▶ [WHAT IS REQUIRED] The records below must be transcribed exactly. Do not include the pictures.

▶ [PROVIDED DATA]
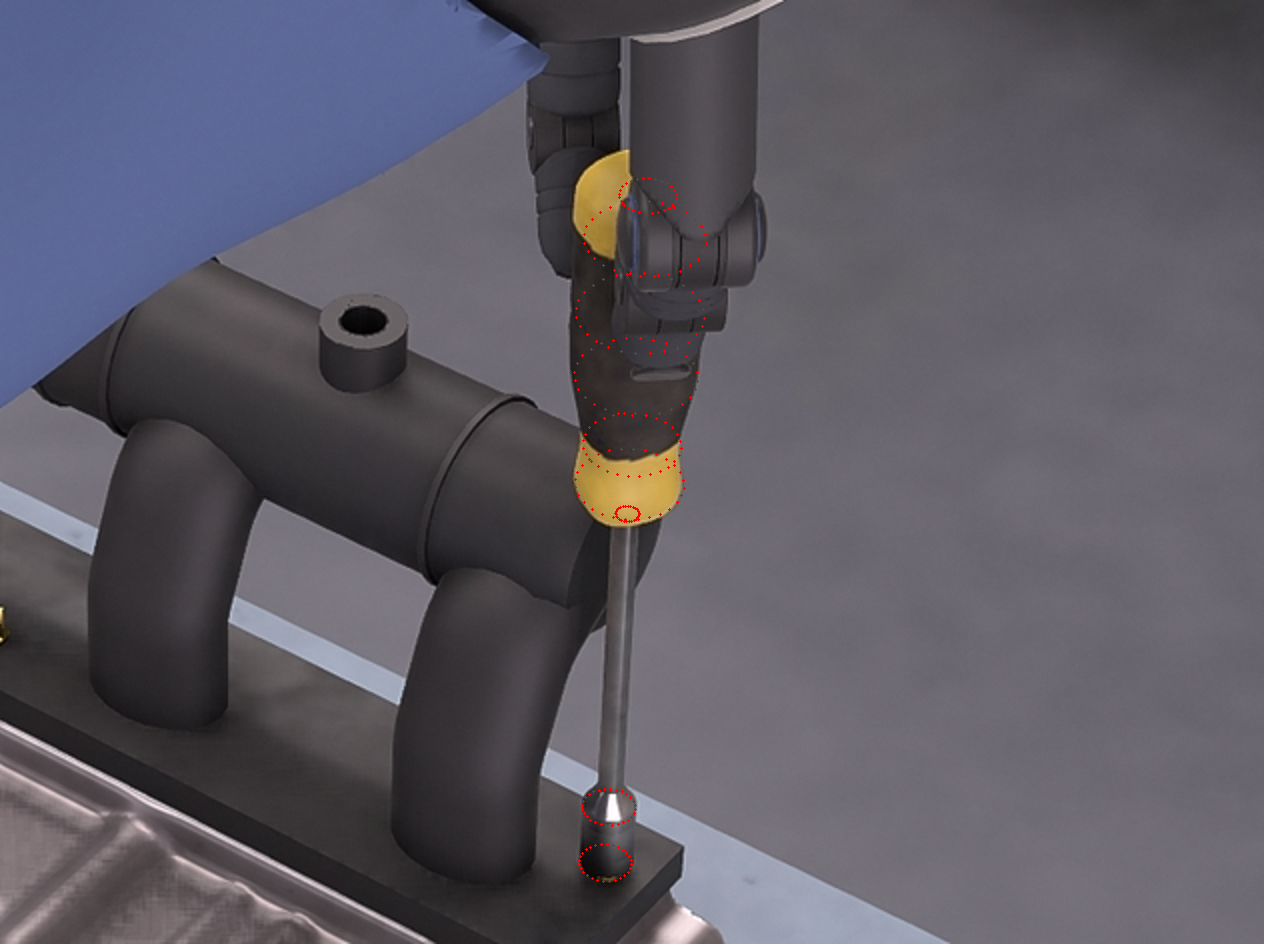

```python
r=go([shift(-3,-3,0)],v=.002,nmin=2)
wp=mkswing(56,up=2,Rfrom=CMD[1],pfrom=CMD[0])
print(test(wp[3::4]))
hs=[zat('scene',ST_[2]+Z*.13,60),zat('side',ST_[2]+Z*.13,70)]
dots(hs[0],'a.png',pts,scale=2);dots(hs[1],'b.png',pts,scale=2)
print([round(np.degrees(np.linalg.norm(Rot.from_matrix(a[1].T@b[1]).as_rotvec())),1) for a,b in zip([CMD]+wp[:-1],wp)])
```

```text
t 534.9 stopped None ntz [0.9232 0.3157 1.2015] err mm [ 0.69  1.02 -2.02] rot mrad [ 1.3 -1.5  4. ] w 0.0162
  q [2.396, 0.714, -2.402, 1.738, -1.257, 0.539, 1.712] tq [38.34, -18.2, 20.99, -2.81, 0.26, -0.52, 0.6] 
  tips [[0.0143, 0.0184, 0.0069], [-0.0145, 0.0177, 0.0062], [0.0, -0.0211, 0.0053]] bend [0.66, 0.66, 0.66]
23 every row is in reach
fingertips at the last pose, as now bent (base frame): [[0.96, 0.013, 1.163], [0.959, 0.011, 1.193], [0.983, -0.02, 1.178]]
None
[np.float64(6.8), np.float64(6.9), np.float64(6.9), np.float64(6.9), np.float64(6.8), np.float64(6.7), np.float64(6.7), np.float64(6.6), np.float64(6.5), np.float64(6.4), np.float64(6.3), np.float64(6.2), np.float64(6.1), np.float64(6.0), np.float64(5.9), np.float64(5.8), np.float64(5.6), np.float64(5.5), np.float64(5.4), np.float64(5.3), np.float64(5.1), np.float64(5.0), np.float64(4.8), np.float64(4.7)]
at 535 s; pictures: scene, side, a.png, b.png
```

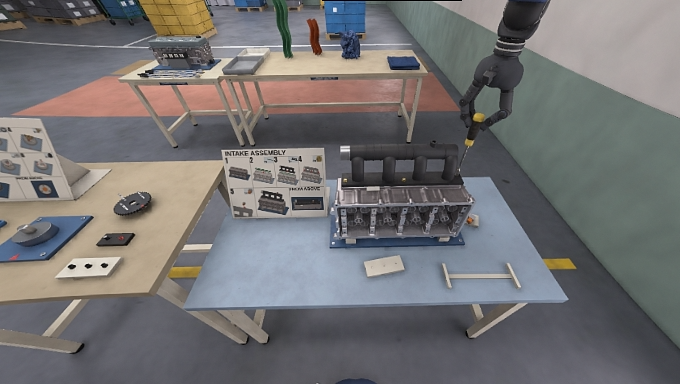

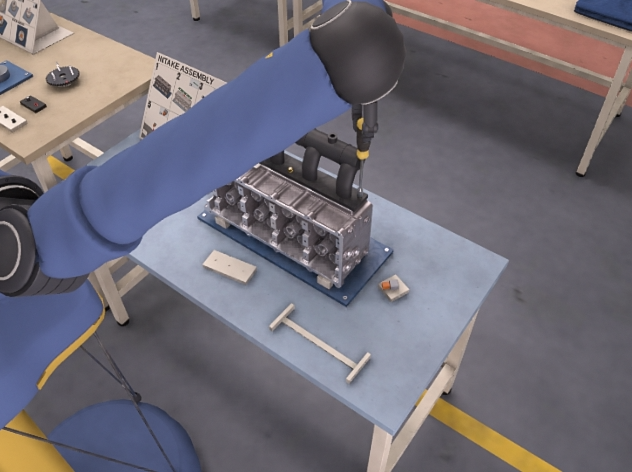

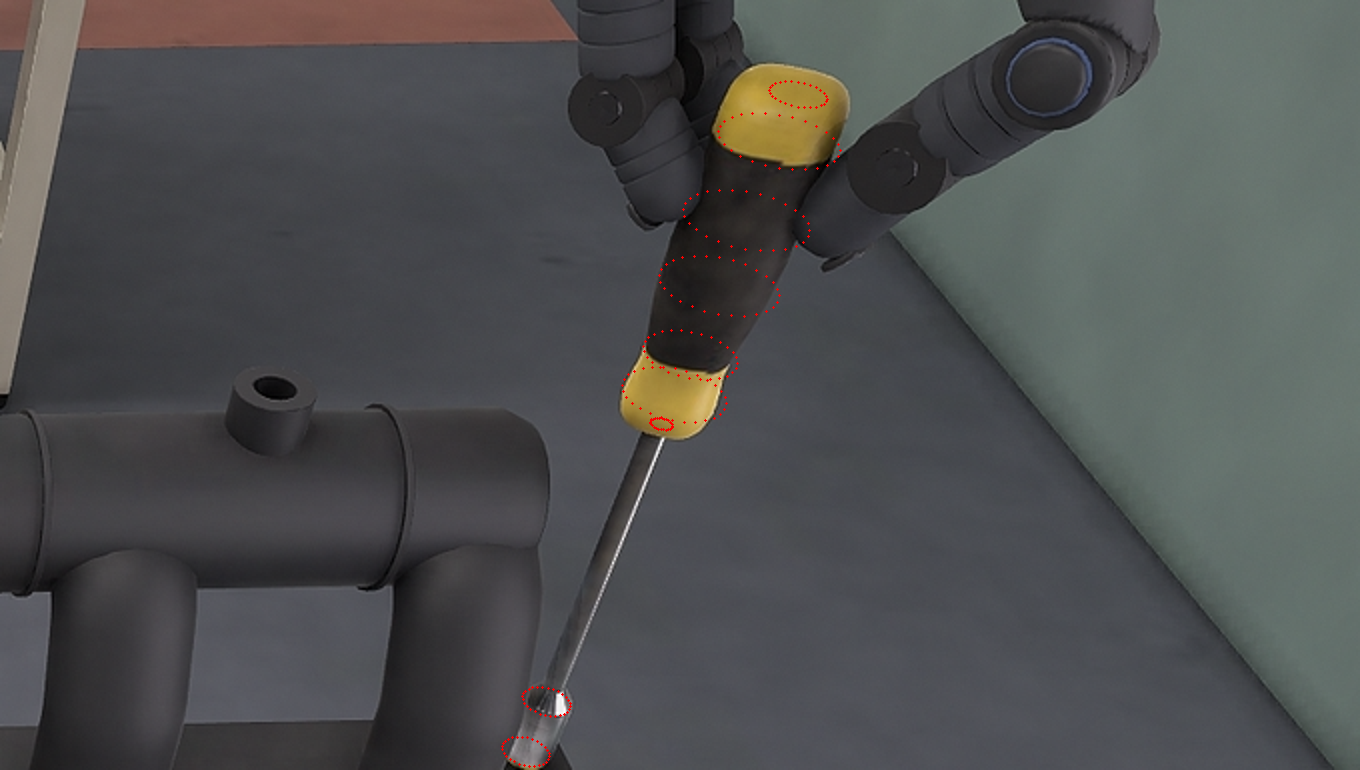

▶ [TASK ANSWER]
```python
r=go([shift(-3,-3,0)],v=.002,nmin=2)
wp=mkswing(56,up=2,Rfrom=CMD[1],pfrom=CMD[0])
print(test(wp[3::4]))
hs=[zat('scene',ST_[2]+Z*.13,60),zat('side',ST_[2]+Z*.13,70)]
dots(hs[0],'a.png',pts,scale=2);dots(hs[1],'b.png',pts,scale=2)
print([round(np.degrees(np.linalg.norm(Rot.from_matrix(a[1].T@b[1]).as_rotvec())),1) for a,b in zip([CMD]+wp[:-1],wp)])
```

```text
t 534.9 stopped None ntz [0.9232 0.3157 1.2015] err mm [ 0.69  1.02 -2.02] rot mrad [ 1.3 -1.5  4. ] w 0.0162
  q [2.396, 0.714, -2.402, 1.738, -1.257, 0.539, 1.712] tq [38.34, -18.2, 20.99, -2.81, 0.26, -0.52, 0.6] 
  tips [[0.0143, 0.0184, 0.0069], [-0.0145, 0.0177, 0.0062], [0.0, -0.0211, 0.0053]] bend [0.66, 0.66, 0.66]
23 every row is in reach
fingertips at the last pose, as now bent (base frame): [[0.96, 0.013, 1.163], [0.959, 0.011, 1.193], [0.983, -0.02, 1.178]]
None
[np.float64(6.8), np.float64(6.9), np.float64(6.9), np.float64(6.9), np.float64(6.8), np.float64(6.7), np.float64(6.7), np.float64(6.6), np.float64(6.5), np.float64(6.4), np.float64(6.3), np.float64(6.2), np.float64(6.1), np.float64(6.0), np.float64(5.9), np.float64(5.8), np.float64(5.6), np.float64(5.5), np.float64(5.4), np.float64(5.3), np.float64(5.1), np.float64(5.0), np.float64(4.8), np.float64(4.7)]
at 535 s; pictures: scene, side, a.png, b.png
```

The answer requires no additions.